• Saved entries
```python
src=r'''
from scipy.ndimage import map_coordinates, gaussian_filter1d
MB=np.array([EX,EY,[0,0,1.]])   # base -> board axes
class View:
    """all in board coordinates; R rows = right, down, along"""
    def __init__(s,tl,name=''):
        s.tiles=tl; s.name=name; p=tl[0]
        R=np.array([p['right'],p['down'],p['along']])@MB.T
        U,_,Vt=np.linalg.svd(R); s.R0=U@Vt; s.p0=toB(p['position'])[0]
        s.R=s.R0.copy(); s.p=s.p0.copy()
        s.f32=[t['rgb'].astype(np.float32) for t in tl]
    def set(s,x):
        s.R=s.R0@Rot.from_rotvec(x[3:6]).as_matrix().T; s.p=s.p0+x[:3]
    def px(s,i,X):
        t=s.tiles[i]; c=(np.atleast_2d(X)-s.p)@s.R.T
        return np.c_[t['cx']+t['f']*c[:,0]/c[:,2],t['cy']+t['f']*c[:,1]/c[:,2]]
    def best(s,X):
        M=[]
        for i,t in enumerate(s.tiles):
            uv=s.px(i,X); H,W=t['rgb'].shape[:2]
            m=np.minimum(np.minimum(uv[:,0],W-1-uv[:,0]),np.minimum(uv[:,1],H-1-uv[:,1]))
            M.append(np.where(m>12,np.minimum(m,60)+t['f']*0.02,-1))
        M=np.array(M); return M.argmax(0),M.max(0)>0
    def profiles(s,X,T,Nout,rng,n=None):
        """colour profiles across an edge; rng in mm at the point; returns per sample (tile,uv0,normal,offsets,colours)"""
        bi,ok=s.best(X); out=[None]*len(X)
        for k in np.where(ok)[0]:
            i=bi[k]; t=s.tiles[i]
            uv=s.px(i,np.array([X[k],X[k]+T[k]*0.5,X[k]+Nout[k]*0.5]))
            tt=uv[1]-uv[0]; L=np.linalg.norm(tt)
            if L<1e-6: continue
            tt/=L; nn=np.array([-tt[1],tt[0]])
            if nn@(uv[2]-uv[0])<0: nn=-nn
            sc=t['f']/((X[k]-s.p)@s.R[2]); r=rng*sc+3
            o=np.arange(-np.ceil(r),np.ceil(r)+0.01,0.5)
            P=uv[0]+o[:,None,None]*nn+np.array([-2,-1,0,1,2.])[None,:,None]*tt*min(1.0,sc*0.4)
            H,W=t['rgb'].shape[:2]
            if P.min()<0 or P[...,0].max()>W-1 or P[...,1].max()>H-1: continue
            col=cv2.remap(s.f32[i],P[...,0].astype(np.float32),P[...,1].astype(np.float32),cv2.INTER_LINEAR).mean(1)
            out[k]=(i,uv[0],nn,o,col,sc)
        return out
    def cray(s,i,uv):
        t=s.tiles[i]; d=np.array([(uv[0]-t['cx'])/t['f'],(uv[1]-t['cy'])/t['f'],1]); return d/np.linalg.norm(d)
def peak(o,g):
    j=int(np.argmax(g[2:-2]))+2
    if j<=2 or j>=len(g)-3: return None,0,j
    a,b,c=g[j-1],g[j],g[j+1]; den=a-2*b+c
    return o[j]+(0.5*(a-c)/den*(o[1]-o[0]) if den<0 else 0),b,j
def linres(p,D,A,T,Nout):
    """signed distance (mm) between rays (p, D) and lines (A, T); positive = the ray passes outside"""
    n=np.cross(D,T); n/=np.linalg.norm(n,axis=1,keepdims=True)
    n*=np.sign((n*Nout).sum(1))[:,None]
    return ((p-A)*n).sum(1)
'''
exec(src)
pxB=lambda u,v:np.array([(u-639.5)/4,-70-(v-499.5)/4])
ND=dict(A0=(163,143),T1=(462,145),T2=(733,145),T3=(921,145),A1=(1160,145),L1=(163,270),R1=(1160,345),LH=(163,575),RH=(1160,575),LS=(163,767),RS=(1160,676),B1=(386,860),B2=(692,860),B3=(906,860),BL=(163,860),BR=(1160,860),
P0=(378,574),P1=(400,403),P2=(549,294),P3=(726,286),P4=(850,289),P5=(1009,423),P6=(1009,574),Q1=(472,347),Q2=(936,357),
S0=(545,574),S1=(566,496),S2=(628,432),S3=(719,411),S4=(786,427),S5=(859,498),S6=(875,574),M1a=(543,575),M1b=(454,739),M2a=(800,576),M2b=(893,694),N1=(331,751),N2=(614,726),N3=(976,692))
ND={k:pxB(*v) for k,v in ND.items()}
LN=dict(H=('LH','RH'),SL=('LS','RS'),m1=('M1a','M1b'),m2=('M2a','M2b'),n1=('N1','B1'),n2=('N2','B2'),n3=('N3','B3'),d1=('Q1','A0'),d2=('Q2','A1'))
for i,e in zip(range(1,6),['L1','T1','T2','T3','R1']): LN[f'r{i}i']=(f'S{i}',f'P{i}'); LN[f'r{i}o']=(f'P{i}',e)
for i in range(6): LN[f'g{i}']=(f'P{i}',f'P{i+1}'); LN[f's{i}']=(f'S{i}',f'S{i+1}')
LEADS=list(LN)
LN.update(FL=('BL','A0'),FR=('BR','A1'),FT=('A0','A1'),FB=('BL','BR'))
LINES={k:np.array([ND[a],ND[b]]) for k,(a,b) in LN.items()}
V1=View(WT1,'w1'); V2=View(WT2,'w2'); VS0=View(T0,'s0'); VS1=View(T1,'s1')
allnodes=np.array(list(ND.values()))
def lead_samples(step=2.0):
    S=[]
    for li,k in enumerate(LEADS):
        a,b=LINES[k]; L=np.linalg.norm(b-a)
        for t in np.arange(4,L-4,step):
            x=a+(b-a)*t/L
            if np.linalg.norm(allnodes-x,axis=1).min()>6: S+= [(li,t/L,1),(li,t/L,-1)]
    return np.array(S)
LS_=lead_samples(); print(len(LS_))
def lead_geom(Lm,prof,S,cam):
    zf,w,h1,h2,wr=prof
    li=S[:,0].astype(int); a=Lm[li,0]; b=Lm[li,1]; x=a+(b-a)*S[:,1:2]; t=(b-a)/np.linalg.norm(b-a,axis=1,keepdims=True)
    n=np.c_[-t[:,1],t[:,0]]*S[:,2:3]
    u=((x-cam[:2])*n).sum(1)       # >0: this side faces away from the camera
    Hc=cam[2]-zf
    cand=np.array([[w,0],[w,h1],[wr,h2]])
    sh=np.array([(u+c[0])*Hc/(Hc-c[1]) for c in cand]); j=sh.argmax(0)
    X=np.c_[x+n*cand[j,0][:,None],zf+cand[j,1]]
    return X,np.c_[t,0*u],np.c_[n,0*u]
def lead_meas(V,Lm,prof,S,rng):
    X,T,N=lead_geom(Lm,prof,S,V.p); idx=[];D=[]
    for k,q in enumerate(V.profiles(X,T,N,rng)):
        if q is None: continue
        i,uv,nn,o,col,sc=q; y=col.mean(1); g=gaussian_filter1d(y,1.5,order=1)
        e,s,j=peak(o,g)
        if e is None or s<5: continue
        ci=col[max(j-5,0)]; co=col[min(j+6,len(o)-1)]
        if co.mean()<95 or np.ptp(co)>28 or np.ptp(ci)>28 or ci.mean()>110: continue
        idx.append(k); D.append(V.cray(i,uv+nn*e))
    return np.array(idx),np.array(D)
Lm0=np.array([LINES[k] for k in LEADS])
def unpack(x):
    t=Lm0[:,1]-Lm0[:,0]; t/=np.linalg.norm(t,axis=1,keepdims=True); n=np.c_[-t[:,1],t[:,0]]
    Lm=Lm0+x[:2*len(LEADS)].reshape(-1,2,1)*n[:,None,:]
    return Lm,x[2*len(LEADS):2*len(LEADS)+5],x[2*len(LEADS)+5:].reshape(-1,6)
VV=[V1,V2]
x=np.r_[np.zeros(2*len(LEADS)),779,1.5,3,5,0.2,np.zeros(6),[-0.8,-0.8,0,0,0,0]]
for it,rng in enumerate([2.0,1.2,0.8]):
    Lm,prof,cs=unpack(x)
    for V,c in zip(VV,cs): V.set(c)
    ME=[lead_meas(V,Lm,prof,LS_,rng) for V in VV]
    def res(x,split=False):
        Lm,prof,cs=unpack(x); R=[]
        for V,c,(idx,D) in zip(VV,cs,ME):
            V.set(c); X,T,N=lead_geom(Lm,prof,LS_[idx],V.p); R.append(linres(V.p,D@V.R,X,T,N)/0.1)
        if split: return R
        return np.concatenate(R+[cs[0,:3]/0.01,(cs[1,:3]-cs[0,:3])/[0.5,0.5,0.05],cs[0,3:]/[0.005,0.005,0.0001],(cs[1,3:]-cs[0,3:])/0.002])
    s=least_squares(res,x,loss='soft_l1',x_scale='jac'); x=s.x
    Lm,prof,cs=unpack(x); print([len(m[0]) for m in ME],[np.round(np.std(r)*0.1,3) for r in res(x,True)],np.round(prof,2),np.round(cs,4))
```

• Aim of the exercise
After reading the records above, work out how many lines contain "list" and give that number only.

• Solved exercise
2